Ben & Jerry’s challenges Häagen-Dazs for supremacy in the super premium sector. Already well established in the US, the Unilever subsidiary’s UK operation is booming, with sales growing by 38% in 2001. Product growth strategies are similar, focusing on the development of new flavours and formats, though the company tries to position itself at the ‘fun’ end of the market with a philosophy of being an ‘antidote to seriousness’.
Aside from these two, the UK has a number of localised premium ice cream makers. Many are localised operations, but some have managed to establish a national presence. One of the most successful is Hill Station, which has adopted a policy of aligning tropical flavours, such as toasted coconut and dark rum, with British dairy products. The company has been operating fully since 1997 and has already penetrated supermarkets and delicatessens, as well as establishing a presence in Belgium.

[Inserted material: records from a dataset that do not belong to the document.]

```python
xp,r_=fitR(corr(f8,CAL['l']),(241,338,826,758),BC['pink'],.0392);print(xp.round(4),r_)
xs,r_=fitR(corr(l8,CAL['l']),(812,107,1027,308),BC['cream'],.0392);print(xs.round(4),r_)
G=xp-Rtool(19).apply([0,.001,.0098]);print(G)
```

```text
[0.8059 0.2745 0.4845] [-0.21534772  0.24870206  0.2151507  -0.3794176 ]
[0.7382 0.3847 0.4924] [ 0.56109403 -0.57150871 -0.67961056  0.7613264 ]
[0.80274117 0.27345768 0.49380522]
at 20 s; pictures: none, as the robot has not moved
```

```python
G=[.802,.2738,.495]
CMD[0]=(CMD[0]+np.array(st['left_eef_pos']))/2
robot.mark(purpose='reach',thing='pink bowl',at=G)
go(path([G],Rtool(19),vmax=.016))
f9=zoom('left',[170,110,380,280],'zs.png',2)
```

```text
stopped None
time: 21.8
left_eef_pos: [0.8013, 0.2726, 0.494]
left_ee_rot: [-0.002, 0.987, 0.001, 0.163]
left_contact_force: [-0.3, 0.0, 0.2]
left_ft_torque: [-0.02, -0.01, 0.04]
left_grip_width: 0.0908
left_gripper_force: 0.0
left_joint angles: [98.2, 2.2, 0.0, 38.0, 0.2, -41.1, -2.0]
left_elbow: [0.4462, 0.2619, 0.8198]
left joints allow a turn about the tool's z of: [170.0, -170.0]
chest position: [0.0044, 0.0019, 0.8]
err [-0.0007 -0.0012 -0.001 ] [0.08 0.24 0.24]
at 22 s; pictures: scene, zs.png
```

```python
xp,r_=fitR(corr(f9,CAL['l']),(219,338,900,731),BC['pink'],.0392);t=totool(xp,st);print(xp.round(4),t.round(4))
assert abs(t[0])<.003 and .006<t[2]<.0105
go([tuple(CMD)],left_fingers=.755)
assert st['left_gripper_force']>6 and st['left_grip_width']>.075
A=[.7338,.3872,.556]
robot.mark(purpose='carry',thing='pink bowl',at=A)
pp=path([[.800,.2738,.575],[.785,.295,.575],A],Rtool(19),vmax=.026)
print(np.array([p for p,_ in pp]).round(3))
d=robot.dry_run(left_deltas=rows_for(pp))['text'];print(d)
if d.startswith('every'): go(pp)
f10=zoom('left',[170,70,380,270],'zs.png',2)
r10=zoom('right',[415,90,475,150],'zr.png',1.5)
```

American Charles Hall founded the company with his wife Gina. He told just-food.com that he had seen a gap in the market. “There was no one dominant player in the UK,” he said. “They were all regional and farm-based. But the UK probably has the best dairy industry in the world and we built on that.
“It’s an extension of what Häagen-Dazs did. There are unusual flavours that are sophisticated, they are less sweet than normal ice cream because there is less sugar in them, and they are aimed at the adult market. Häagen-Dazs had to be there first. They created the segment.”
Western Europe driving ahead – but Italy tough to crack
Outside the UK, similar patterns are apparent, especially across the US, which boasts the most developed market for premium ice cream, and Western Europe. Euromonitor’s report identifies certain basic facts that are contributing to this, such as increasing numbers of home freezers. Western Europe had 22% of volume sales in 2000 but 28% of value sales, which the research association attributed to “consumer preference for premium, adult-oriented indulgence ice creams.” However, the report said this trend was minor in emerging economies such as Greece and Turkey.
One market that all the premium ice-cream makers might find hard to crack is Italy, because ice cream there is such a way of life. Italians have been brought up on a diet of gelato, which is much lighter than a typical super premium product, making the country more difficult. Häagen-Dazs’ Sakaan commented: “Italy is an education job as well as a sales job. The concept is alien to Italians and any brand which can crack the market has to be sure of itself.”
So what can we expect in the future as the ice cream market continues to develop? All those in the sector expect it to continue to grow, driven in part by new niche flavours and pack sizes. New launches always generate a good initial response, but makers of super premium ice cream have demonstrated that the quality of their products tends to lead to repeat purchases. So long as consumers have money to spend on indulgence products, the sector will continue to thrive.